Sintchenko V, Gilbert G L, Coiera E, Dwyer D
Center for Health Informatics, University of New South Wales, Sydney 2052, NSW, Australia.
J Clin Virol. 2002 Jul;25(1):15-21. doi: 10.1016/s1386-6532(00)00182-7.
neuraminidase (NA) inhibitors have recently become available for treatment of influenza. Rapid antigen detection assays at 'point-of-care' may improve the accuracy of clinical diagnosis, but the value of these techniques in assisting with the appropriate use of antivirals remains controversial.
to compare the diagnostic utilities of two management strategies for influenza, empirical antiviral therapy versus therapy based on a positive rapid test result in pre-epidemic and epidemic periods.
a threshold decision analytic model was designed to compare these competing strategies and sensitivity analysis performed to examine the impact of diagnostic variables on the expected utility of the decision with a range of prior probabilities of infection between 1 and 50%.
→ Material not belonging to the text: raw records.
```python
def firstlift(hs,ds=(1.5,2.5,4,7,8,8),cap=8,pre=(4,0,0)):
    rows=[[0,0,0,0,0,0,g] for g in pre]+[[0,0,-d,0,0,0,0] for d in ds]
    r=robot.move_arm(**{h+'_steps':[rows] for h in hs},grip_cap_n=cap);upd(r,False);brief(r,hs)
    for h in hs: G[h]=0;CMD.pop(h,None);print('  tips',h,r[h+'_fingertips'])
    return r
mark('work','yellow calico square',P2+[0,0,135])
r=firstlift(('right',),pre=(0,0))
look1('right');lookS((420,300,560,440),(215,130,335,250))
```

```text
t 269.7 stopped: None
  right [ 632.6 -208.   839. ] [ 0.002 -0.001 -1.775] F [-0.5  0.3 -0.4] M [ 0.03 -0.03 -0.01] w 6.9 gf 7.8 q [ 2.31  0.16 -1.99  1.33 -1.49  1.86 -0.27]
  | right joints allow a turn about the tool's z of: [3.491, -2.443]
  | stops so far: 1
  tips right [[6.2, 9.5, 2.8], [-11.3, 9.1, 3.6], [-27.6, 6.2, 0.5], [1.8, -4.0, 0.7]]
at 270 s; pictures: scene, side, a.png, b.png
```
on the basis of the calculated sensitivity (77%) and specificity (95%) of a point-of-care test for influenza, pre-treatment testing was preferred and cost-effective in non-epidemic stage of the influenza cycle. The alternative strategy of empirical treatment produces a higher utility value during epidemics, but may result in overuse of antivirals for low-risk populations. The two strategies had equivalent efficacy when the probability of influenza was 42%.
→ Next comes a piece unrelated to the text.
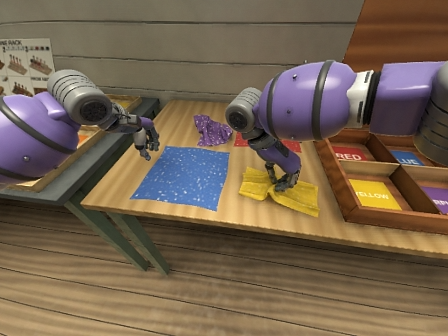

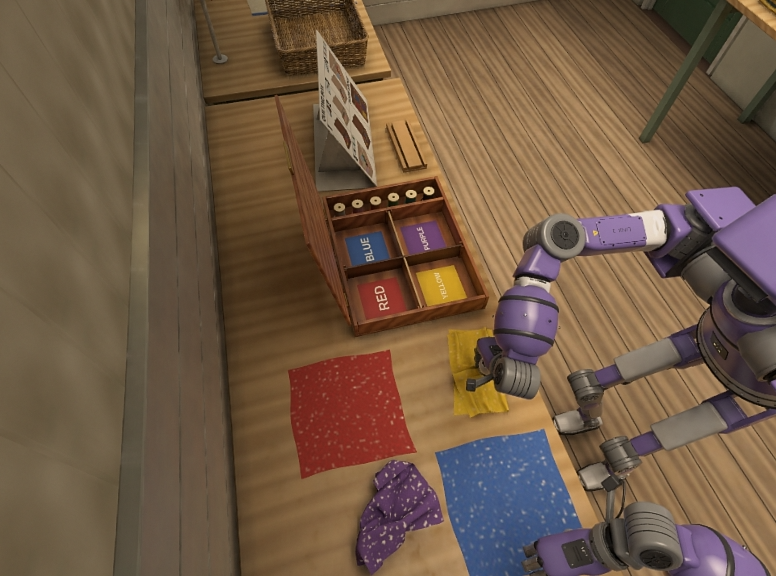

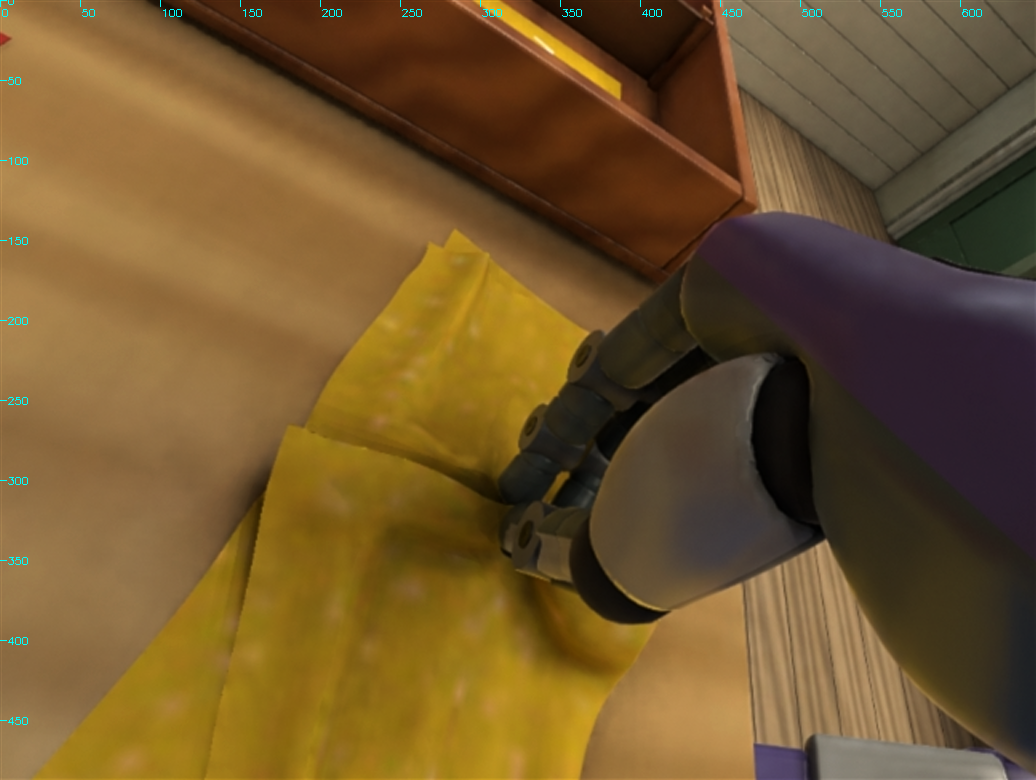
Patients with flu-like illness, who present outside the influenza outbreak and are considered to be at low risk for influenza-related complications, should be tested to confirm the diagnosis before starting antiviral treatment with a NA inhibitor. The most important variables in the model were the accuracy of the clinical diagnosis and the pre-test probability of influenza. A threshold probability of influenza of 42% would dictate changing from the rapid testing strategy to a 'treat regardless' strategy.
神经氨酸酶(NA)抑制剂最近已可用于治疗流感。“即时检测”的快速抗原检测方法可能会提高临床诊断的准确性,但这些技术在辅助合理使用抗病毒药物方面的价值仍存在争议。
比较流感两种管理策略的诊断效用,即经验性抗病毒治疗与基于快速检测结果为阳性的治疗策略,分别应用于流行前期和流行期。
设计了一个阈值决策分析模型来比较这些相互竞争的策略,并进行敏感性分析,以检验诊断变量对决策预期效用的影响,感染的先验概率范围为1%至50%。
根据流感即时检测计算出的敏感性(77%)和特异性(95%),在流感周期的非流行阶段,治疗前检测更可取且具有成本效益。经验性治疗的替代策略在流行期间产生更高的效用值,但可能导致低风险人群过度使用抗病毒药物。当流感概率为42%时,这两种策略具有同等疗效。
出现流感样疾病、在流感暴发期之外就诊且被认为发生流感相关并发症风险较低的患者,在开始使用NA抑制剂进行抗病毒治疗前应进行检测以确诊。该模型中最重要的变量是临床诊断的准确性和流感的检测前概率。流感阈值概率为42%时将决定从快速检测策略转变为“无论如何都治疗”策略。